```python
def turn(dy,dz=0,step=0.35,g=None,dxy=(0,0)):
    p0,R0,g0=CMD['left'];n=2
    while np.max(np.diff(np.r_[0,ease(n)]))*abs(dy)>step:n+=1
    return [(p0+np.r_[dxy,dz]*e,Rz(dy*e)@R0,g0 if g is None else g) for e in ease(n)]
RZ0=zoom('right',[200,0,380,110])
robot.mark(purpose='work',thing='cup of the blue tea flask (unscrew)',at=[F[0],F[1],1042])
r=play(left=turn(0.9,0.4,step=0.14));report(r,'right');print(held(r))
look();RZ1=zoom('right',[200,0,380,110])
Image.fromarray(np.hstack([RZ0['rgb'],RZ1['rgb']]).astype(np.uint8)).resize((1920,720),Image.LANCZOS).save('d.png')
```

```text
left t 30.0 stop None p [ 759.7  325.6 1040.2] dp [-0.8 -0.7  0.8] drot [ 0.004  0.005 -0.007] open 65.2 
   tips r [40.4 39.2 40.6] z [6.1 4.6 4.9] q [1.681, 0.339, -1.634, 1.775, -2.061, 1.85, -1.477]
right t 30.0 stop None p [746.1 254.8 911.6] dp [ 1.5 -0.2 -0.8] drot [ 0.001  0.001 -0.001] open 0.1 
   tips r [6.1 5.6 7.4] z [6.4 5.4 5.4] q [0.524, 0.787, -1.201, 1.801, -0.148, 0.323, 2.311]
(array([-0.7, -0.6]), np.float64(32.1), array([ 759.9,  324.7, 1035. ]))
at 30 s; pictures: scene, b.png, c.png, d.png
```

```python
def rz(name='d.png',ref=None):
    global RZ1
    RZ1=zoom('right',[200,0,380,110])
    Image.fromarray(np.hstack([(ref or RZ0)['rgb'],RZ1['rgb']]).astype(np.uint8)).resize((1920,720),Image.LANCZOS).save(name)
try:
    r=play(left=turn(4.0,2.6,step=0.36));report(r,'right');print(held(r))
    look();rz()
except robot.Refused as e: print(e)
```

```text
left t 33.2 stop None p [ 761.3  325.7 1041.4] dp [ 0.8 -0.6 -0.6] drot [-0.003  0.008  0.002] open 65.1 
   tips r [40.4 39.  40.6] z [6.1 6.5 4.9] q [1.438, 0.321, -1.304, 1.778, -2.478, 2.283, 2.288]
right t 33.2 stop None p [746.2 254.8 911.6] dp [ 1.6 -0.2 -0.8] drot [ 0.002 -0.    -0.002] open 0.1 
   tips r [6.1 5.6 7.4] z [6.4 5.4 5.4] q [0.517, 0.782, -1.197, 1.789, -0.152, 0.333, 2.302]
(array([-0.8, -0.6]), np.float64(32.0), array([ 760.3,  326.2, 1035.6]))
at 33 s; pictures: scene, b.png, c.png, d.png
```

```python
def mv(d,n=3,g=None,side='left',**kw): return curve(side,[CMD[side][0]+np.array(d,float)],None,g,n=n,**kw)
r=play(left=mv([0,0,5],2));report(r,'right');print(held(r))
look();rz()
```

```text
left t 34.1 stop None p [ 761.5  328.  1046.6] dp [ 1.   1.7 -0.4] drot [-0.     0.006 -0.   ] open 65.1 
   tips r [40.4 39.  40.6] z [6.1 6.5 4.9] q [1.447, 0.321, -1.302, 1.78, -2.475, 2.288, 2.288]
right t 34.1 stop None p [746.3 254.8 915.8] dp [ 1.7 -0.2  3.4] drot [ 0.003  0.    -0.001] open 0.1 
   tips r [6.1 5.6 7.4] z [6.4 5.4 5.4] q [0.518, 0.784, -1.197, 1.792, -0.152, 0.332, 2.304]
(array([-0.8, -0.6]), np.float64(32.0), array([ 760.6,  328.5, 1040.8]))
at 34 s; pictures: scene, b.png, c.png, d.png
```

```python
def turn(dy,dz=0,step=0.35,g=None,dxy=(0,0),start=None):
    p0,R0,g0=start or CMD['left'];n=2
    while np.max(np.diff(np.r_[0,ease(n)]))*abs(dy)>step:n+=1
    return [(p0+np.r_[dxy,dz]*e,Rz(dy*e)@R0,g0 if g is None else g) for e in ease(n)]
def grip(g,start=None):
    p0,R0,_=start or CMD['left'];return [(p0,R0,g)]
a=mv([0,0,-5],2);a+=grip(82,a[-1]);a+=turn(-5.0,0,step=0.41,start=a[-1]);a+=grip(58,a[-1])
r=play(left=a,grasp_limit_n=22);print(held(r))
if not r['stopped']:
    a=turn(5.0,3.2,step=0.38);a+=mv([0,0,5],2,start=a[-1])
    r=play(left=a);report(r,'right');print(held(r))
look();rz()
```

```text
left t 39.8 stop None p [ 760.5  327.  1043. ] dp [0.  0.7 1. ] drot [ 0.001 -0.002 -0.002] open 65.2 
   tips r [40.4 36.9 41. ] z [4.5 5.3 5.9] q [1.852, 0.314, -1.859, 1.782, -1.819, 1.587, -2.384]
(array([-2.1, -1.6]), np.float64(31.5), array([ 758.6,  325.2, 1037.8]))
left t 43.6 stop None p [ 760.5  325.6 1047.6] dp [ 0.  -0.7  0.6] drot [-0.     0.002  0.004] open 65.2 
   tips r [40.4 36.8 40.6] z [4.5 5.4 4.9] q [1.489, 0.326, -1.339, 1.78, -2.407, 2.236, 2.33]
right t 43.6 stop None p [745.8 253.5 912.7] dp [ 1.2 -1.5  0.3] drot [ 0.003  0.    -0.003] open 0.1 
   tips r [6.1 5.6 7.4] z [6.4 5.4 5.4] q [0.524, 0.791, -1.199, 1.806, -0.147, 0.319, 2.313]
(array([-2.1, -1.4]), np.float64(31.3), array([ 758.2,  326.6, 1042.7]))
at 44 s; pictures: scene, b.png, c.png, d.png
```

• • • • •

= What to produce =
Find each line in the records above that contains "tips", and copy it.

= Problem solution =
   tips r [40.4 39.2 40.6] z [6.1 4.6 4.9] q [1.681, 0.339, -1.634, 1.775, -2.061, 1.85, -1.477]
   tips r [6.1 5.6 7.4] z [6.4 5.4 5.4] q [0.524, 0.787, -1.201, 1.801, -0.148, 0.323, 2.311]
   tips r [40.4 39.  40.6] z [6.1 6.5 4.9] q [1.438, 0.321, -1.304, 1.778, -2.478, 2.283, 2.288]
   tips r [6.1 5.6 7.4] z [6.4 5.4 5.4] q [0.517, 0.782, -1.197, 1.789, -0.152, 0.333, 2.302]
   tips r [40.4 39.  40.6] z [6.1 6.5 4.9] q [1.447, 0.321, -1.302, 1.78, -2.475, 2.288, 2.288]
   tips r [6.1 5.6 7.4] z [6.4 5.4 5.4] q [0.518, 0.784, -1.197, 1.792, -0.152, 0.332, 2.304]
   tips r [40.4 36.9 41. ] z [4.5 5.3 5.9] q [1.852, 0.314, -1.859, 1.782, -1.819, 1.587, -2.384]
   tips r [40.4 36.8 40.6] z [4.5 5.4 4.9] q [1.489, 0.326, -1.339, 1.78, -2.407, 2.236, 2.33]
   tips r [6.1 5.6 7.4] z [6.4 5.4 5.4] q [0.524, 0.791, -1.199, 1.806, -0.147, 0.319, 2.313]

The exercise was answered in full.